Se la provocazione fosse arrivata da un regista milanese, i brianzoli avrebbero replicato con la solita filastrocca: “È solo invidia. Il Duomo di Monza non ha niente a che vedere con quello di Milano.” Invece arriva da un toscano, anzi no da un livornese. Come replicare? Avessero l’inguaribile umorismo in stile Vernacoliere, potrebbero prendersi meno sul serio e scrollarsi di dosso i tipici pregiudizi dei provinciali che vogliono passare per quelli senza la puzza sotto il naso.

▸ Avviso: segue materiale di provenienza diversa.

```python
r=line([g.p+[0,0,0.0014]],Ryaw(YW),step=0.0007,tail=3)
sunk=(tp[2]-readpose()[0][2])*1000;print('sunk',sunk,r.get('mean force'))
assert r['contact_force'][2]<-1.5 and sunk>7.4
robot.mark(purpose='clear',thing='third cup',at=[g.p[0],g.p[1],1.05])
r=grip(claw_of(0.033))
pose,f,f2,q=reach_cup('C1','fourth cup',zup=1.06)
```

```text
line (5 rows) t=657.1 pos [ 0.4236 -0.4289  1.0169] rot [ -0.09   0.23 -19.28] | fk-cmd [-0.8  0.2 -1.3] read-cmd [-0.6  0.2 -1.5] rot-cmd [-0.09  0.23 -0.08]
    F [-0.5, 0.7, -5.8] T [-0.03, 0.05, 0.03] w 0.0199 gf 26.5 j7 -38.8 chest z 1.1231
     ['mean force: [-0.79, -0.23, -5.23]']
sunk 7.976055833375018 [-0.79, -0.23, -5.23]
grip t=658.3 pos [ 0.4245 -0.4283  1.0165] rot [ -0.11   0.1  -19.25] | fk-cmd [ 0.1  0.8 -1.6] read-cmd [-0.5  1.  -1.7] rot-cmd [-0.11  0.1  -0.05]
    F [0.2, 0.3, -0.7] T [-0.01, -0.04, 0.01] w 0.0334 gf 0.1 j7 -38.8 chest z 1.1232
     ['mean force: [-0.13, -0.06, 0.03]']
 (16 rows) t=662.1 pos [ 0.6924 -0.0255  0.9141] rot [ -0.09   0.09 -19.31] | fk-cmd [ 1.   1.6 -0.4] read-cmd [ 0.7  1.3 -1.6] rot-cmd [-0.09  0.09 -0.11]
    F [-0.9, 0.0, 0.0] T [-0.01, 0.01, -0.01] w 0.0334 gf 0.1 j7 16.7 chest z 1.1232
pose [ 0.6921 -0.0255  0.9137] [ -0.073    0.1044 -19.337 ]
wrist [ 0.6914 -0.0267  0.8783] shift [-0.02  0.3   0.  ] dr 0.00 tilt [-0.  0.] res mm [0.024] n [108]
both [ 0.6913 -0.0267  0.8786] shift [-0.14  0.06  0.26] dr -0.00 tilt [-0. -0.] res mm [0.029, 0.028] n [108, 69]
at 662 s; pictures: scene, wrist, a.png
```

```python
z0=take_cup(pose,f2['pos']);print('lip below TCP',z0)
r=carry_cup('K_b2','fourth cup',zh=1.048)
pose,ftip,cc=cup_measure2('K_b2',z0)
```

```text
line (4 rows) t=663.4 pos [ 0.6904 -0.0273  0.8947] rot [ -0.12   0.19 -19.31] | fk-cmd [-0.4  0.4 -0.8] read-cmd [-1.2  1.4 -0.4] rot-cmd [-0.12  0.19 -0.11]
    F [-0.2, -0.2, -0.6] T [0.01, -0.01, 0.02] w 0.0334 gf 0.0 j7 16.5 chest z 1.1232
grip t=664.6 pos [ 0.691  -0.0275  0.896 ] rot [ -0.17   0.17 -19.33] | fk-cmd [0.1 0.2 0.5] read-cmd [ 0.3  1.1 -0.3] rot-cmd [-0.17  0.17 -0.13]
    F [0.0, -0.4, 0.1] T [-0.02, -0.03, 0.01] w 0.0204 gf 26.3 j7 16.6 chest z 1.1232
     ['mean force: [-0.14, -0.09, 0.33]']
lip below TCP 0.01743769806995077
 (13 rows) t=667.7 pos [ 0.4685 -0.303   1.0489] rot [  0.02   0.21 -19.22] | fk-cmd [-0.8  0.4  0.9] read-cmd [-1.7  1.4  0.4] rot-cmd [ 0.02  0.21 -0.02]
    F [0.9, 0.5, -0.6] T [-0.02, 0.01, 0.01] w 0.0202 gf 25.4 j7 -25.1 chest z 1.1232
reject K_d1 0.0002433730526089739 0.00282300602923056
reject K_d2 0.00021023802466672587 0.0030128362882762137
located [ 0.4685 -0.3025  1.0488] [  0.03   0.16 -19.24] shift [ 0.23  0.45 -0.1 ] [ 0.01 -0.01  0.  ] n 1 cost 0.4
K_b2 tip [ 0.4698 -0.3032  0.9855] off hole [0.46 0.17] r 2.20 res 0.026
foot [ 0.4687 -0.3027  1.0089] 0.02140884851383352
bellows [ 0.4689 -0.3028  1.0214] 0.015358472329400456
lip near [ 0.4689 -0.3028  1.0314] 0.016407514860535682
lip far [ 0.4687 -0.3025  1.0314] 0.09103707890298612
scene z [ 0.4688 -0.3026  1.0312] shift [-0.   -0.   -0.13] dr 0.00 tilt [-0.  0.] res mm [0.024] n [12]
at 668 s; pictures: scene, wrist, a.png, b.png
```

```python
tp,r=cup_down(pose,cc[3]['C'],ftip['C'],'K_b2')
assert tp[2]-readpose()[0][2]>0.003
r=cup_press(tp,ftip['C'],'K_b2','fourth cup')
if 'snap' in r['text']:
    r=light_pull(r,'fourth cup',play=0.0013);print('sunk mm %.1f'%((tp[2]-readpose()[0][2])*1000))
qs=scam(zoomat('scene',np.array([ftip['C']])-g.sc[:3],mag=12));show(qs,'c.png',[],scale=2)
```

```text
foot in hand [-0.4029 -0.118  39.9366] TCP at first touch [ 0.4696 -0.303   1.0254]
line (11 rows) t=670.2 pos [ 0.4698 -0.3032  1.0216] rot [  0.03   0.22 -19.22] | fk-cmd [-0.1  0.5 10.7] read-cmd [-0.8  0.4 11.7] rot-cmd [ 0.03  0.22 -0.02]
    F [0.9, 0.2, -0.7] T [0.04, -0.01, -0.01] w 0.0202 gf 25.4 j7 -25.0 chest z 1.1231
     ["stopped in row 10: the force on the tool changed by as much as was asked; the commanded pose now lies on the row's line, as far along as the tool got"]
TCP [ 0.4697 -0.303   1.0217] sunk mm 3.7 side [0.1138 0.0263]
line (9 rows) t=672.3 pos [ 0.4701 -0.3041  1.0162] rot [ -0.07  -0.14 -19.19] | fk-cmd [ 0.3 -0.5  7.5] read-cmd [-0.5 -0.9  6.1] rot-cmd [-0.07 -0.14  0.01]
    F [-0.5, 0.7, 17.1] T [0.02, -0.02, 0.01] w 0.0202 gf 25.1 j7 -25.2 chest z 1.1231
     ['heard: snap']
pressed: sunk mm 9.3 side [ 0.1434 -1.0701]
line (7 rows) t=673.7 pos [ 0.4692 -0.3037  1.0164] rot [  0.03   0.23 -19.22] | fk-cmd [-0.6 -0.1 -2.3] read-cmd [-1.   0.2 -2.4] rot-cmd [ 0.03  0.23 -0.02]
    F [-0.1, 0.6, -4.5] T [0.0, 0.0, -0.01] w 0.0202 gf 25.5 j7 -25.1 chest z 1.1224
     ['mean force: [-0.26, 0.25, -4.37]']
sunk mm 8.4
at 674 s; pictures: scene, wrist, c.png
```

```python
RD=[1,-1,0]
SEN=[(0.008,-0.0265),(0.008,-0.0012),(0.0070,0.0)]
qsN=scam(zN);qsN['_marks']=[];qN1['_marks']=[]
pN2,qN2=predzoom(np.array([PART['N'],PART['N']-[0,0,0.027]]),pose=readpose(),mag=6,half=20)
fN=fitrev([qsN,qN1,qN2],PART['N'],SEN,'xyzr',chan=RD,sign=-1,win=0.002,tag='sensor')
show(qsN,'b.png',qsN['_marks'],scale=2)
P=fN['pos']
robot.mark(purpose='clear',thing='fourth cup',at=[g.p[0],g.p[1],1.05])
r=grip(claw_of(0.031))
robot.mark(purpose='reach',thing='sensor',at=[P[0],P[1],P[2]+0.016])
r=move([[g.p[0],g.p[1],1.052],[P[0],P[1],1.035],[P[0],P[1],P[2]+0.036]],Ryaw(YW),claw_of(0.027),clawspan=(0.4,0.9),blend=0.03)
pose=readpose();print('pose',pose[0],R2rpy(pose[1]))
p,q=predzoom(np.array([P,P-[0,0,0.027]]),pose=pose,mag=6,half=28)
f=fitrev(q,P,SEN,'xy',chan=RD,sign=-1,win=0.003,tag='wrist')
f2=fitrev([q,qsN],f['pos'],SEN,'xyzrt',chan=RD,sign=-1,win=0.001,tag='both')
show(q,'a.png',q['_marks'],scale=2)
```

Ricordo la battuta di un agente immobiliare di Lissone qualche anno fa: “Dopo aver visto al cinema Gomorra, non volevo più vendere case ai napoletani”. Meno male che non aveva visto il meraviglioso “Io speriamo che me la cavo” della Wertmüller, altrimenti chissà quale altra idea si sarebbe fatto di noi meridionali
La Brianza non è abitata solo da disonesti, così come la mia Napoli o la Livorno di Virzì, ma anche da tanta gente semplice e perbene. Ci mancherebbe. Tuttavia, ricordiamo a chi lo avesse dimenticato che il cinema non è un passatempo qualsiasi, ma un osservatorio privilegiato di ciò che accade intorno a noi. Il polverone e le polemiche dei giorni passati mi risultano inutili e sterili così come, negli anni del potere andreottiano, si diceva che le pellicole del Neorealismo erano state nocive per l’Italia, perché “i panni sporchi si lavano in famiglia”.
Nel 1997, al Festival del cinema di Venezia, feci sorridere Paolo Virzì. Alla mia bizzarra richiesta di mangiare assieme un piatto di cacciucco a Livorno, mi rispose: “Quando farò un film con tanti spunti di riflessione”. E’ arrivato il momento.